26 U.S.C. § 179C : US Code - Section 179C: Election to expense certain refineries
Search 26 U.S.C. § 179C : US Code - Section 179C: Election to expense certain refineries
(a) Treatment as expenses
A taxpayer may elect to treat 50 percent of the cost of any
qualified refinery property as an expense which is not chargeable
to capital account. Any cost so treated shall be allowed as a
deduction for the taxable year in which the qualified refinery
property is placed in service.
(b) Election
(1) In general
An election under this section for any taxable year shall be
made on the taxpayer's return of the tax imposed by this chapter
for the taxable year.
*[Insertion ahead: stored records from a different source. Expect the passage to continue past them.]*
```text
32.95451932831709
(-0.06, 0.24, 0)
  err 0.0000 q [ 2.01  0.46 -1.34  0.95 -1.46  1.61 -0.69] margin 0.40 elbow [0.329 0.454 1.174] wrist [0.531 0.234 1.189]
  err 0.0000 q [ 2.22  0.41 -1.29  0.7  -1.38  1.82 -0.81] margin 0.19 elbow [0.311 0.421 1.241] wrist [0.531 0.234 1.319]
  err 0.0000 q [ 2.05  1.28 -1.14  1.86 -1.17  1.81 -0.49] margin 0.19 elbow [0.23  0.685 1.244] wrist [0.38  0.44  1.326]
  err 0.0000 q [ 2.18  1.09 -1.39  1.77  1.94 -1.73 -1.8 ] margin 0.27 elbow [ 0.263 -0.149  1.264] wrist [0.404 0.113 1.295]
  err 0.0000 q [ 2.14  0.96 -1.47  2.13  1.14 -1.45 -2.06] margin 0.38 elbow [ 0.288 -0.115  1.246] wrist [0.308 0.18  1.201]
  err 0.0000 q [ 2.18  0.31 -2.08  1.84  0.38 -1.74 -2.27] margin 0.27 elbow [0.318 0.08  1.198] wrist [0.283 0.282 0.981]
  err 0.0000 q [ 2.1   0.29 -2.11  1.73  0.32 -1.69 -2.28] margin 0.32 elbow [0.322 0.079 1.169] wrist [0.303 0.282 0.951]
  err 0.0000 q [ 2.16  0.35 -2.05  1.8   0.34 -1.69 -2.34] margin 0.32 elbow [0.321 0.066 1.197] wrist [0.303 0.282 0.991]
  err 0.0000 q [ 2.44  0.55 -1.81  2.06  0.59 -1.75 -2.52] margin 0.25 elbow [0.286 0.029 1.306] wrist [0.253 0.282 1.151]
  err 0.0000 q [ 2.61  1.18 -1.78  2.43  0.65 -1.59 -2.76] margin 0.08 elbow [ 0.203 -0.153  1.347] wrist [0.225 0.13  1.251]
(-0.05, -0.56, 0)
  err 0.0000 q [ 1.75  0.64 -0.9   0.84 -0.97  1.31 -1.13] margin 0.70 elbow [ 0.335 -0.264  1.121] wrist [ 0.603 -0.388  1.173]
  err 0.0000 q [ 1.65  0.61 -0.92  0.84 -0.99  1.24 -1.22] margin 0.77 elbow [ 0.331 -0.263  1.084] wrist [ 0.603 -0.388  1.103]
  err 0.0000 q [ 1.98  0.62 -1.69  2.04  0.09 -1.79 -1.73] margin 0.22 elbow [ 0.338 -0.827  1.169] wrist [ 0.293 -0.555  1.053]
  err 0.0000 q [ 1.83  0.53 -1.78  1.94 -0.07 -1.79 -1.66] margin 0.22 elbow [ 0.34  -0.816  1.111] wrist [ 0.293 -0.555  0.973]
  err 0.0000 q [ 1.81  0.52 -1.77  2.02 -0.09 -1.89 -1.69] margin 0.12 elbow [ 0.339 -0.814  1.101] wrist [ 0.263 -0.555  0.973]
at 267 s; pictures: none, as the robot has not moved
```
Such election shall be made in such manner
as the Secretary may by regulations prescribe.
(2) Election irrevocable
Any election made under this section may not be revoked except
with the consent of the Secretary.
(c) Qualified refinery property
(1) In general
The term "qualified refinery property" means any portion of a
qualified refinery -
(A) the original use of which commences with the taxpayer,
(B) which is placed in service by the taxpayer after the date
of the enactment of this section and before January 1, 2012,
(C) in the case any portion of a qualified refinery (other
than a qualified refinery which is separate from any existing
refinery), which meets the requirements of subsection (e),
(D) which meets all applicable environmental laws in effect
on the date such portion was placed in service,
(E) no written binding contract for the construction of which
was in effect on or before June 14, 2005, and
(F)(i) the construction of which is subject to a written
binding construction contract entered into before January 1,
2008,
(ii) which is placed in service before January 1, 2008, or
(iii) in the case of self-constructed property, the
construction of which began after June 14, 2005, and before
January 1, 2008.
(2) Special rule for sale-leasebacks
For purposes of paragraph (1)(A), if property is -
(A) originally placed in service after the date of the
enactment of this section by a person, and
(B) sold and leased back by such person within 3 months after
the date such property was originally placed in service,
such property shall be treated as originally placed in service
not earlier than the date on which such property is used under
the leaseback referred to in subparagraph (B).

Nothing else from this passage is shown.